Alle sind auf den Pfad der Tugend eingebogen". Als Bundeswirtschaftsminister Kurt Schmücker das in Brüssel zufrieden strahlenden Gesichts feststellte, hatte der europäische Ministerrat Beschlüsse verabschiedet, die eines Tages zu den auf längere Sicht bedeutendsten der EWG-Geschichte zählen werden.

Die Gemeinschaft der Sechs hat sich, getrieben vom Schock drohender Inflation, auf den Weg der wirtschaftspolitischen Union, der behutsamen Verschmelzung von Konjunktur-, Haushalts- und Währungspolitik begeben. Das bedeutet, wie EWG-Präsident Hallstein verkündet, bereits eine politische Teilunion der sechs Staaten, nämlich im Bereich der Wirtschaftspolitik.

Die EWG ist nun im Begriff, sich Handhaben und Organe zu geben, die den Ausbruch einer europäischen Inflation künftig unterbinden und spätestens bis zum nächsten Frühjahr dazu beitragen könnten, die allen 180 Millionen EWG-Europäern aus Italien und Frankreich drohende inflationäre Ansteckungsgefahr durch Beseitigung der Krankheitsherde zu bannen.

Die Zuversicht ergibt sich aus der mühevollen und gründlichen Diskussion der Finanzminister im Brüsseler Ministerrat Anfang dieser Woche. Keiner wollte im Sofortprogramm gegen die Inflation irgendetwas unterschreiben, das im eigenen Lande nicht realisierbar wäre. Keiner der Minister wollte also eine papierene, leere Deklamation.

Dabei handelt es sich bei dem Programm nur um Empfehlungen. Sie verpflichten niemanden. Die Gewissenhaftigkeit der Brüsseler Erörterung zeigt aber, daß die Minister daheim für die akzeptierten Sofortmaßnahmen gegen die Geldentwertung gerade stehen wollen, selbst wenn sie unpopulär sind.

Die Hoffnung, daß sich der Ausbruch einer Inflation in Teilen der EWG mit der Gefahr des epidemischen Übergreifens nicht in dieser Intensität wiederholt, entsteht aus einem zweiten Grund: Der Ministerrat schuf in aller Form vier Organe, die künftig als feste europäische Gremien für den Gleichklang der Wirtschaftspolitik sorgen können. Damit verringert sich das Risiko, daß es ein EWG-Mitgliedsland als währungspolitischer Leichtfuß zur Inflation kommen läßt und damit die anderen Partner gefährdet, die eine Wirtschaftspolitik der Stabilität treiben. Darüber hinaus werden diese Organe bei gemeinsamen Aktionen wie dem neuen anti-inflatorischen Sofortprogramm die Rolle der Wegbereiter und Koordinatoren übernehmen.

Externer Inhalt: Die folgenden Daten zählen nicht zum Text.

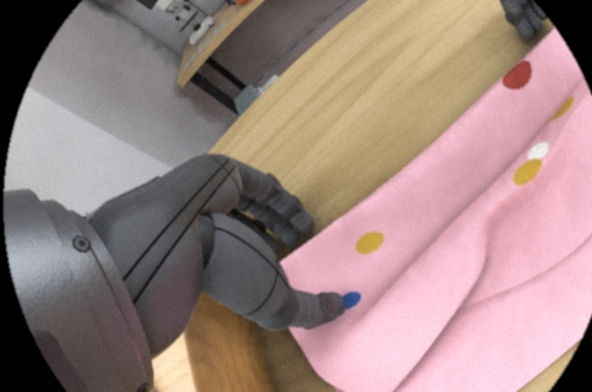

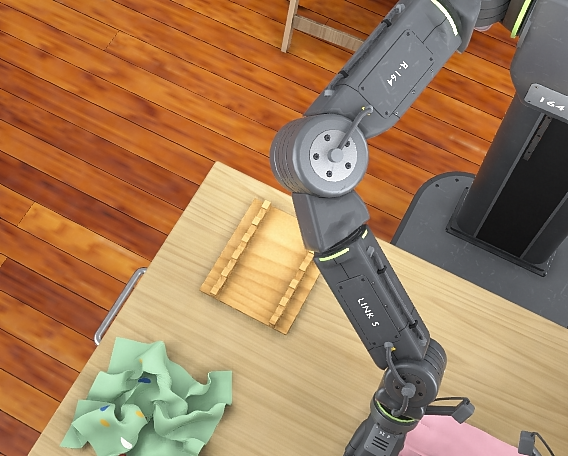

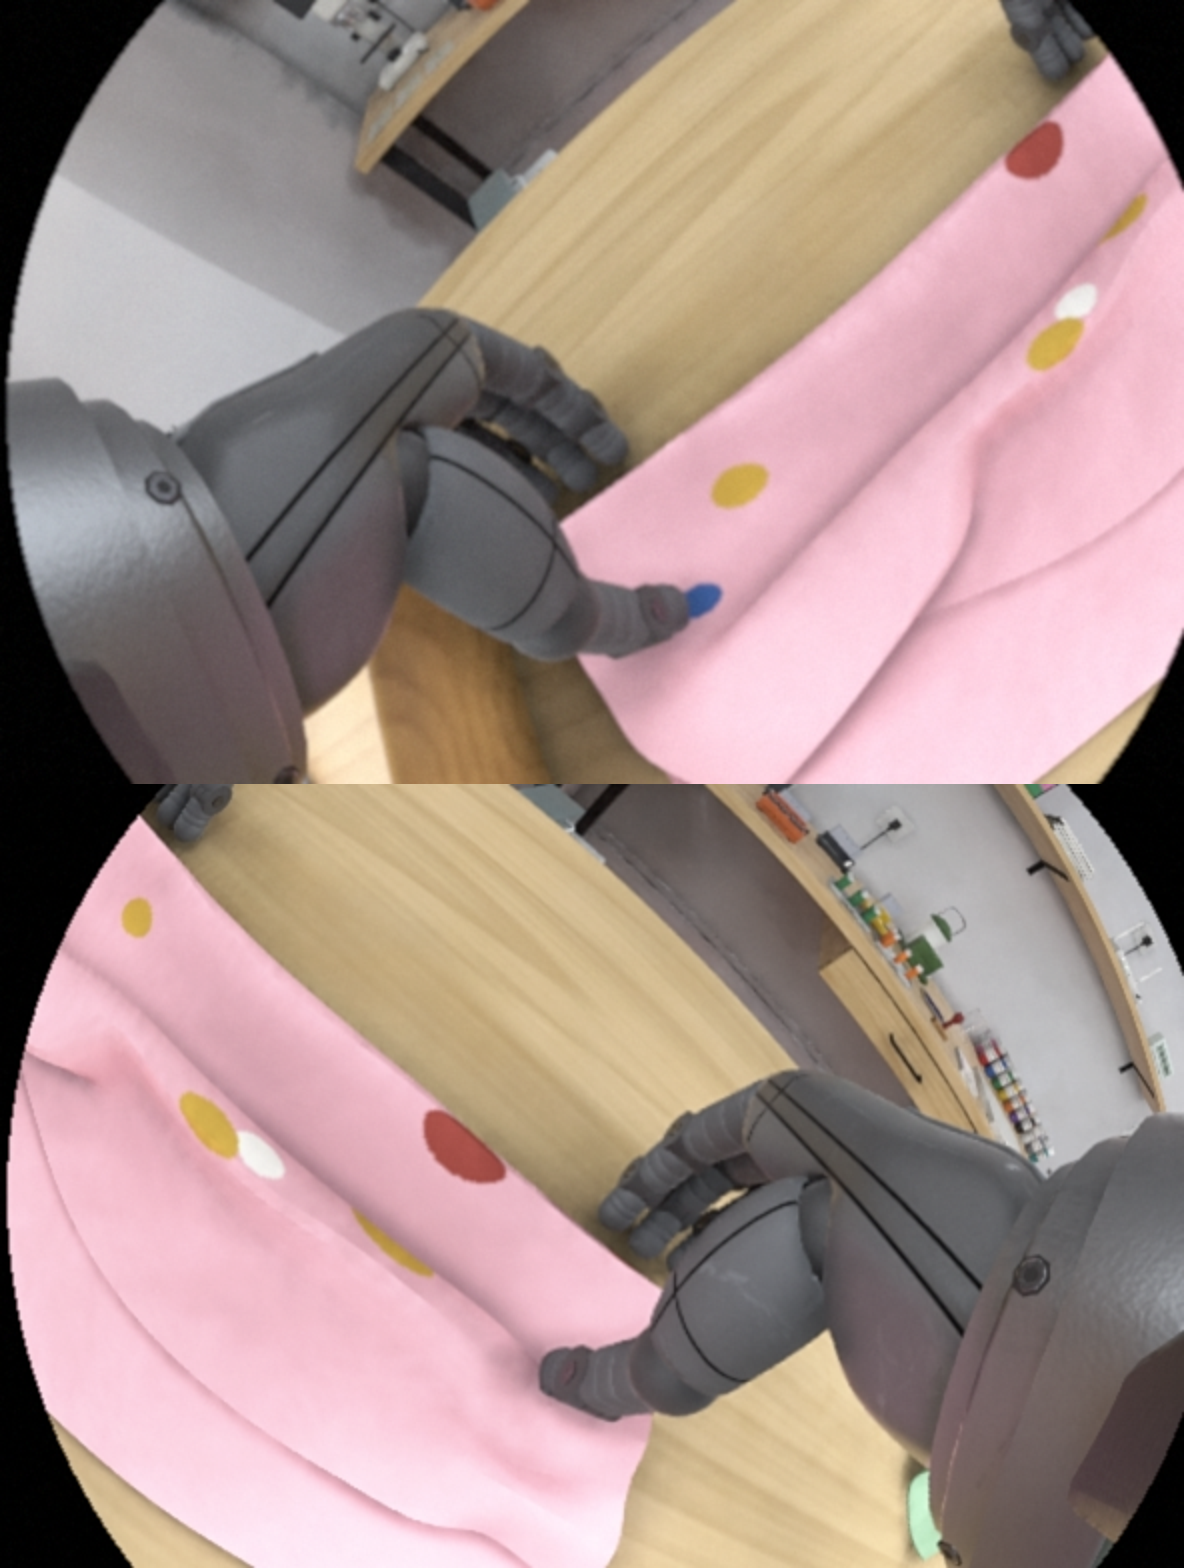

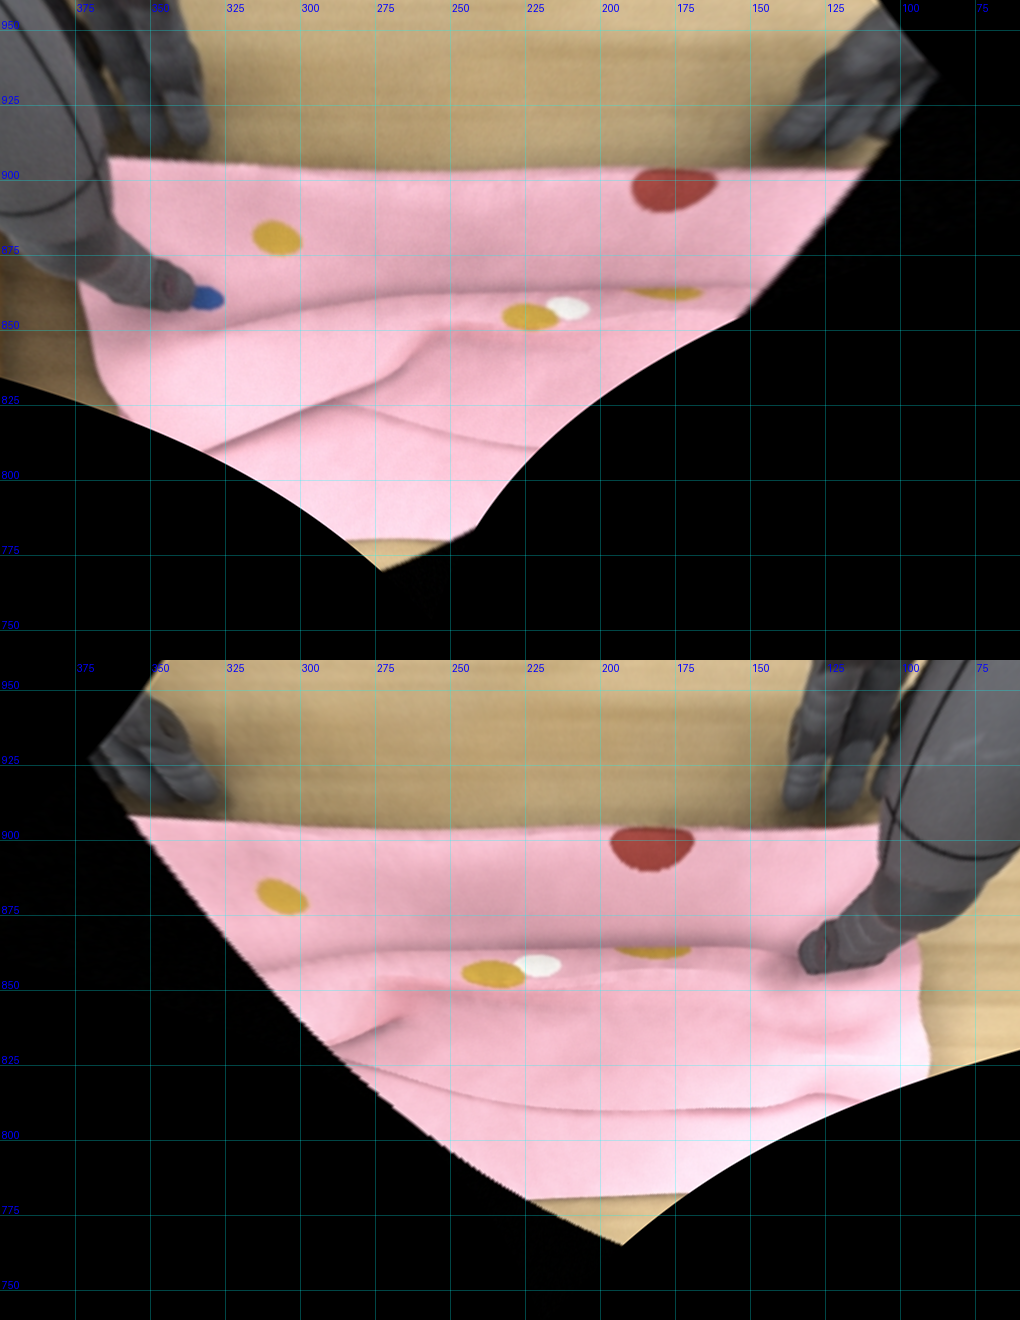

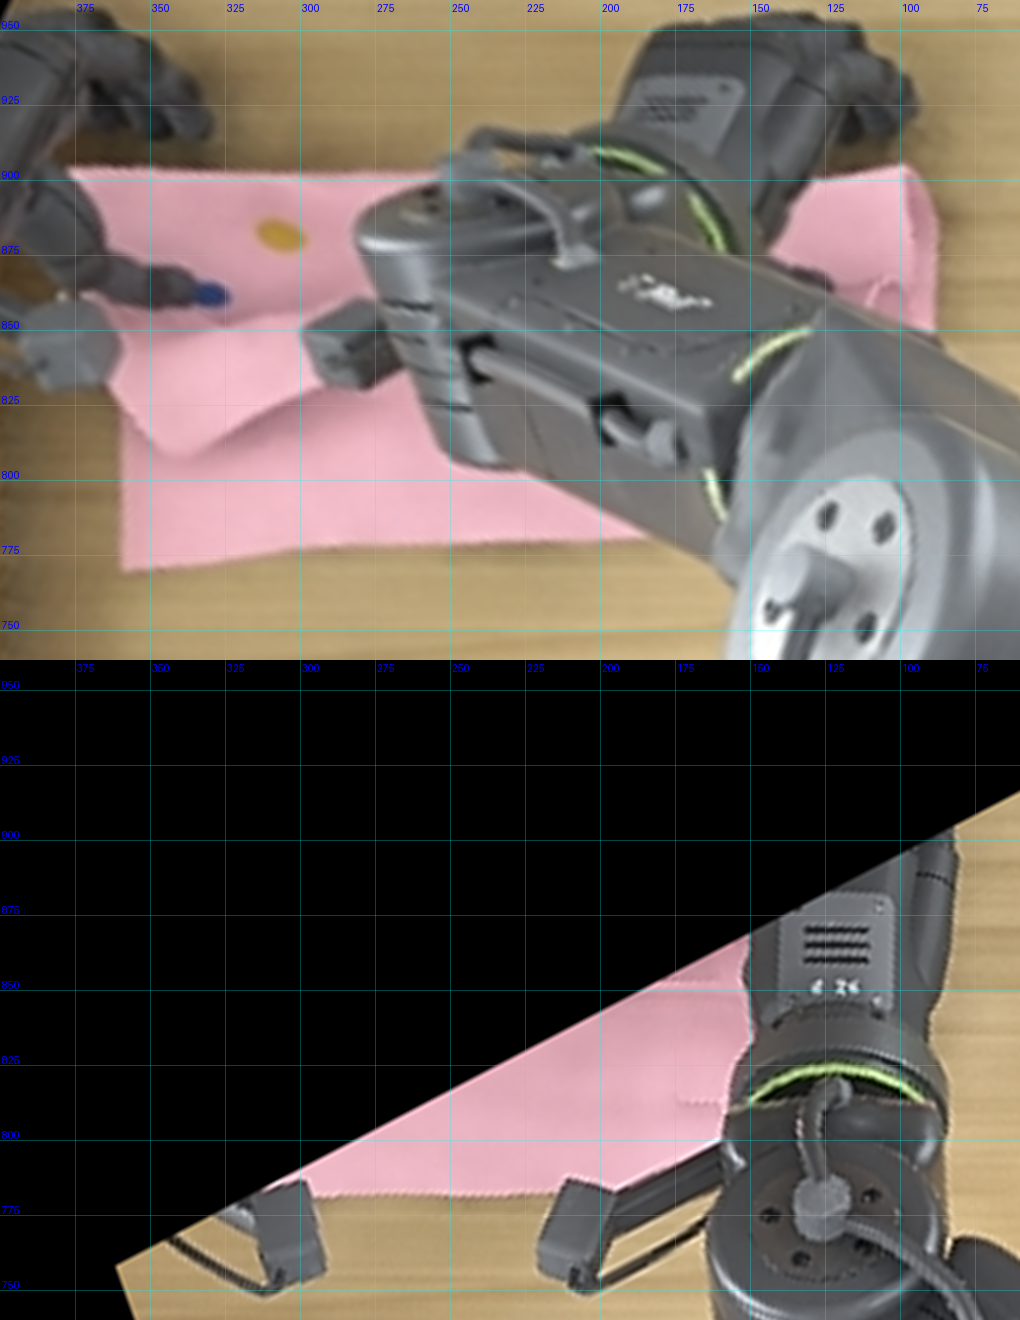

Sie sichern den ständigen, engen Kontakt zwischen der Leitung der Zentralbanken. Im "Rat der Notenbankgouverneure" bespricht Bundesbankpräsident Blessing künftig mit seinen EWG-Kollegen die Fragen gemeinsamen Interesses in der Währungs- und Notenbankpolitik. Die sechs Länder gehen sogar über die Vorschrift des EWG-Vertrages hinaus, indem sie sich zur Konsultation vor währungspolitischen Maßnahmen wie Wechselkursänderungen verpflichtet haben. Ein Ausschuß aus Haushaltsexperten vergleicht von nun an jährlich die Einnahme- und Ausgabepläne der Staatshaushalte mit dem Ziel immer besserer Abstimmung. Und schließlich hat man sich auf eine mittelfristige Wirtschaftspolitik für jeweils vier bis fünf Jahre geeinigt, auf eine für die Privatwirtschaft orientierende, die staatliche Wirtschaftspolitik der "Sechs" richtungsweisende Vorausschau. Hier ist die ganze EWG auf den Pfad marktwirtschaftlicher Tugend eingeschwenkt: von Planung spürt man da nichts mehr.